3月27日、ニューヨークの国連本部で開かれた核兵器禁止条約制定に向けた交渉会議で「不参加」を表明する高見沢将林軍縮会議代表部大使(時事)

 日本共産党の機関紙「しんぶん赤旗」紙上では、8月になると広島・長崎の原爆の日を挟んで反核キャンペーンが盛んだ。特に今年は、同党も肩入れした核兵器禁止条約が7月7日に採択され、勢いづいた。

 同条約に、核兵器保有国や核ミサイル開発に勤(いそ)しむ北朝鮮などは加盟しない。よって「禁止」に現実味がないため、米国の核兵器の抑止力に守られている日本やドイツなど主要国も加盟しない。

 しかし、「核兵器禁止」は反戦情緒に共鳴する。今度は「122カ国の賛成」を背景に同条約参加を唱える声が、新たな反核世論になっている。

 同紙6日付1面は、「原水爆禁止世界大会国際会議が宣言」の見出しで、広島市で開催された「原水爆禁止2017年世界大会・国際会議」の「国際会議宣言」を扱った。同大会は、共産党系の原水爆禁止日本協議会(原水協)の運動の一環として、毎年原爆の日に合わせて広島・長崎で行われる。

 宣言では、すべての国が核兵器禁止条約に参加することを訴え、「『核抑止力』を否定した条約に基づき、核保有国には『核抑止力』政策の見直し、同盟国には『核の傘』からの離脱を求めました」と、同紙の記事は強調した。

 同宣言は、北朝鮮の核開発も中止するように求めているが、国外より、直接の批判の標的は条約に参加しない日本政府だ。北朝鮮と違い、自由な我が国では、原爆アレルギーの被爆国感情に訴え、核兵器禁止条約を大義名分に米国の「核の傘」からの離脱、さらに同党の主張する日米安保条約反対、安保法制廃止に向けた情報宣伝ができる。世論を焚(た)き付け、共産党票を増やすつもりだ。

 選挙を意識していることは、同紙1~2面に載る志位和夫委員長の広島での街頭演説記事、「核兵器禁止から廃絶へ禁止条約にサインする政府をつくろう」(見出し)で明らかだ。

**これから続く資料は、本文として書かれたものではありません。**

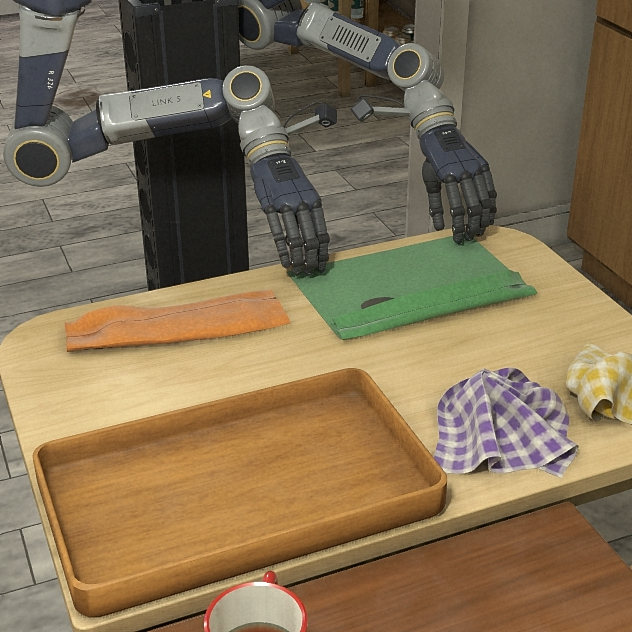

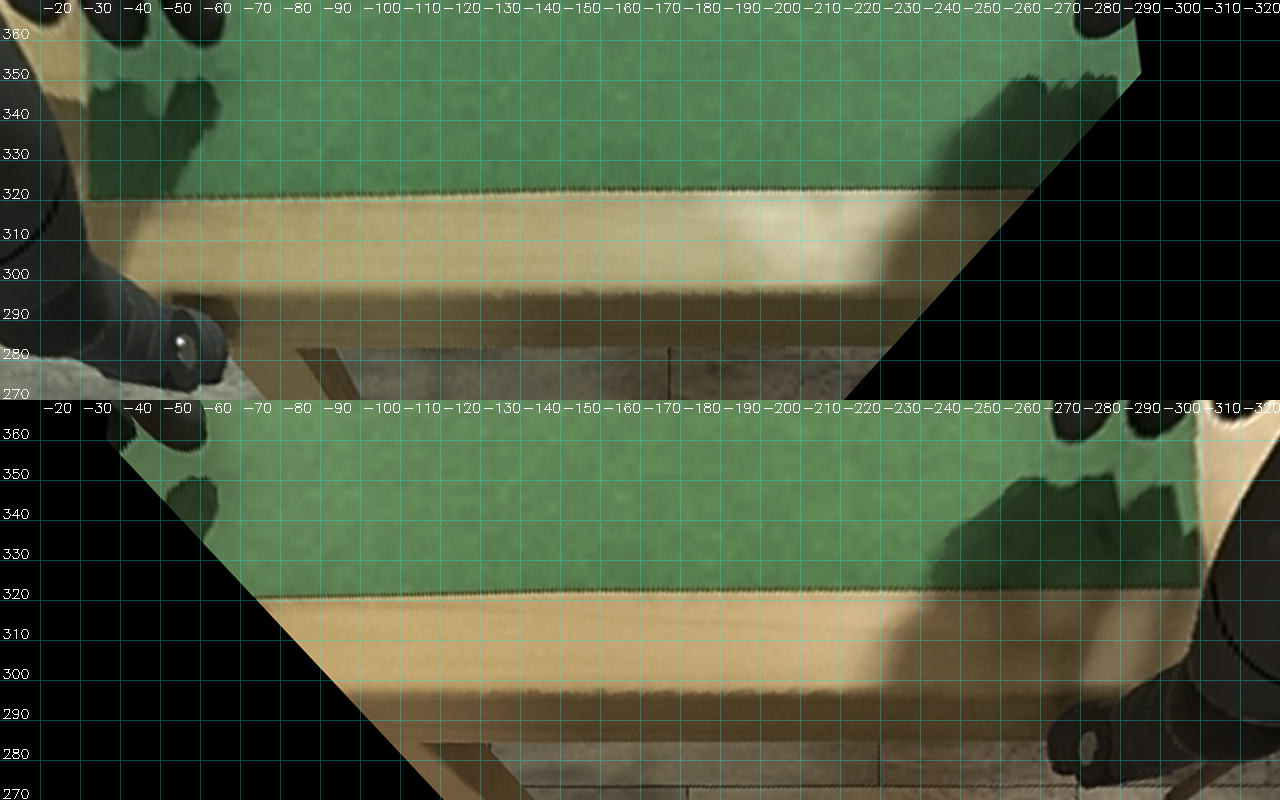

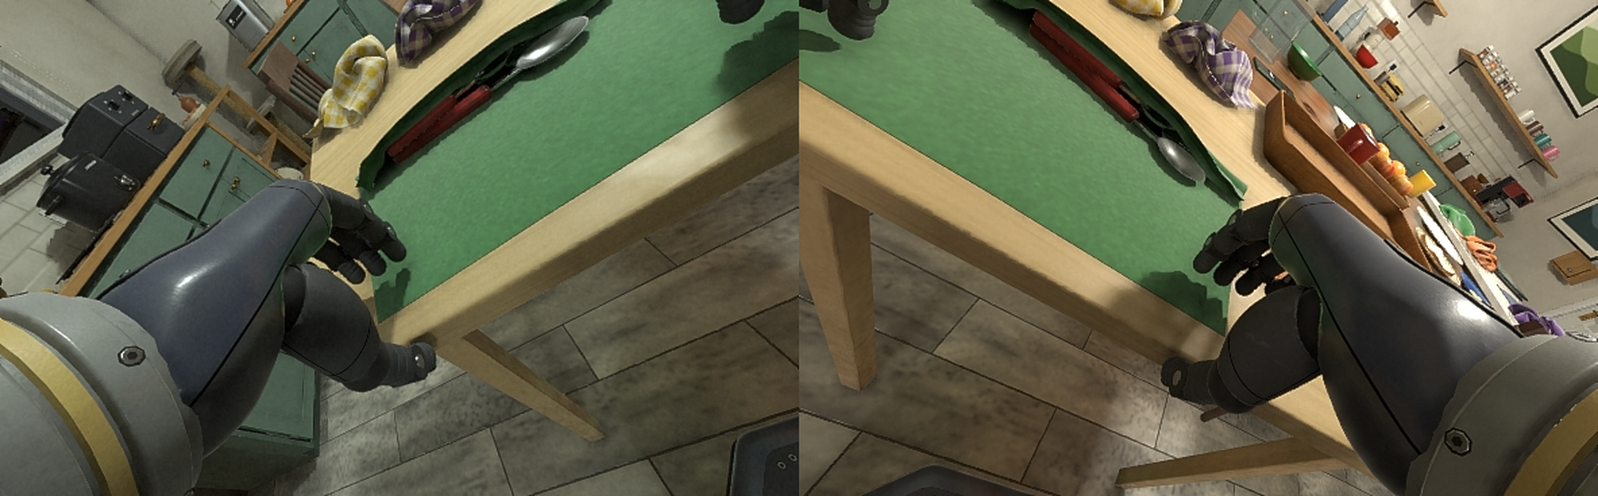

志位氏は、条約に参加しなかった日本政府を批判し、条約に「サインをしないなら、私たちの手でサインする政府をつくろうではありませんか」と訴えたという。

 ところで、核兵器禁止条約には「核抑止力」論の否定や「核の傘」からの離脱を明記してはいない。しかし、同紙8日付に載る志位氏街頭演説詳報によれば、核兵器について同条約の禁止事項に「使用の威嚇」があることを志位氏は指摘し、「『使用の威嚇』の禁止は、5月に発表された原案にはありませんでした。議論の過程で挿入することが決まりました。とても大切な修正です」と述べ、この修正をもって「『核抑止力』論という核兵器にしがみつく最大の口実を禁止した」との理屈を捻(ひね)り出している。

 「国際会議宣言」はさらに、核兵器禁止の必要ない非核保有国の「核の傘」離脱まで要求を広げ、米国に敵対する共産党の綱領路線を後押しする。

 万が一、このような共産党が政権参加したなら、たちまち日米同盟は消えて中朝の脅威を前に核の傘がなくなる。大坂冬の陣で外堀を埋めた大坂城のように夏の陣の落城となろう。まさに亡国の世論と言ってよい。